А внутри бухты уже открылся город, обнажился ряд ярко освещенных домов на набережной, потянулись остерия за остерией — и перед ними толпа, собравшаяся, чтобы наблюдать прибытие цезаря, толпа в пятьдесят или, может быть, сто тысяч человек, мощное черное гудение которой то затихало, то нарастало. На причаливших кораблях тоже кричали люди, освещенные праздничными факелами; в их свете вдвое темнее казались мачты, канаты и свернутые паруса — мрачное переплетение корней, тянувшееся из моря к светлому небу. Осторожней и медленней опускались теперь весла, триера Августа, скользя вдоль набережной, причалила в положенном месте, которое уже оцепила стража, и это было мгновение, ожидаемое глухо рокочущей толпой, она выдохнула наконец свой восторженный вопль, бесконечный, сотрясающий воздух и возносящий молитву ей самой, всем — в лице одного, цезаря.

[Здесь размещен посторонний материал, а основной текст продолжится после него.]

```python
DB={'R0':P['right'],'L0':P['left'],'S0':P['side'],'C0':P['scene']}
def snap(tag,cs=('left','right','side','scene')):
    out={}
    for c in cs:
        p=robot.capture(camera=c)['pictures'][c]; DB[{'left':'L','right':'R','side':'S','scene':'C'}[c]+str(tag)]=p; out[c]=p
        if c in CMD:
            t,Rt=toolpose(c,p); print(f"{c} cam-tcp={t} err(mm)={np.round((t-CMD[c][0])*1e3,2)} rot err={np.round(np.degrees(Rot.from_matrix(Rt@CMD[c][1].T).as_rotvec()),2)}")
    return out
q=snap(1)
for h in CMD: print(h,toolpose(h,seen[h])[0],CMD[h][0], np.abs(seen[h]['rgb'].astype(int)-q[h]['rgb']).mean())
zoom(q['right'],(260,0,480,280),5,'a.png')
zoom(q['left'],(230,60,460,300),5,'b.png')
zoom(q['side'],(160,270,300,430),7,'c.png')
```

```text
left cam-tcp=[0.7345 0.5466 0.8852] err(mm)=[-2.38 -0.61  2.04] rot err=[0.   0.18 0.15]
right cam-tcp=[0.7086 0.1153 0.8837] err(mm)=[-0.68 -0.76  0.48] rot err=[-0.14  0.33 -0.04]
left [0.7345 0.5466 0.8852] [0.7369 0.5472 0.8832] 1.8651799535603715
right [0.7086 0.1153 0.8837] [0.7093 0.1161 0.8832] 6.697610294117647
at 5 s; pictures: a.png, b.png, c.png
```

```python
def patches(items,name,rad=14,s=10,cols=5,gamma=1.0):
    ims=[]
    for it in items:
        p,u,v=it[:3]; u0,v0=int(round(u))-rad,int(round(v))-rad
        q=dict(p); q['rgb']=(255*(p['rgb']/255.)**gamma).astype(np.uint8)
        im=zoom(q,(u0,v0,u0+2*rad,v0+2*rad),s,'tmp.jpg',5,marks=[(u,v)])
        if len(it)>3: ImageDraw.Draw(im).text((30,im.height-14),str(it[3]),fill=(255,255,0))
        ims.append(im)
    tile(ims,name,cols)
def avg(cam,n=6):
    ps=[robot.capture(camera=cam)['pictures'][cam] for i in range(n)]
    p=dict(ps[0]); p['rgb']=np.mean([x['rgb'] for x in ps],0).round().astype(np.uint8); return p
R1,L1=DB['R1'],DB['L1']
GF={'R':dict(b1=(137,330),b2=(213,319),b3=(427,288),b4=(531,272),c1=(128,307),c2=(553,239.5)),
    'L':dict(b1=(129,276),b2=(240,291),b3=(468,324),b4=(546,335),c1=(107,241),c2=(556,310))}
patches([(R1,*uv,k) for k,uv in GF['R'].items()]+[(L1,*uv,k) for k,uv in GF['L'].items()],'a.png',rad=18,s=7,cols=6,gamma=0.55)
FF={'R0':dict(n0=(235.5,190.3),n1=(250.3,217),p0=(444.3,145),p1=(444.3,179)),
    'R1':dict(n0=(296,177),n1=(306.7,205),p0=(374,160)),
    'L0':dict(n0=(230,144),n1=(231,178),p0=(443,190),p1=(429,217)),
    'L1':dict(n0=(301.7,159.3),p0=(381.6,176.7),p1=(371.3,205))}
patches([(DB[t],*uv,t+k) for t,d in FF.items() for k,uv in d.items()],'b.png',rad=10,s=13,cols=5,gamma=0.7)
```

Всегда опасался Вергилий толпы, не потому, что она внушала ему страх, но он чувствовал заключенную в ней угрозу человеку, человеческому, ею рождаемую угрозу, которая внушала сострадание и взывала к ответственности, — да, к такой великой ответственности, что он не раз уже думал: это бремя его раздавит, доведет до болезни, до смерти. Иной раз казалось, что ответственность эта — вовсе не его дело, она касается только Августа, но слишком хорошо знал он, что та ответственность, которую взял на себя Август, была совсем иного рода: Испания была побеждена, парфяне покорились, гражданские войны остались далеко позади, империя казалась прочнее, мощнее, зажиточнее, чем когда-либо, но все-таки оставалась угроза, грозящая всем беда, которую и Август не мог отвести, несмотря на свой жреческий сан, — несчастье, перед которым были бессильны и боги, его не заглушить криками толпы, скорее уж теми слабыми вздохами души, которые зовут песнопением и которые, ведая о несчастье, благовествуют счастье. Снова раздался рев ликования, взметнулись факелы, корабль рассекали команды, о палубу глухо ударился брошенный с берега канат, и вот уже больной внимал топоту сотен ног, затаив в своем сердце знание об аде.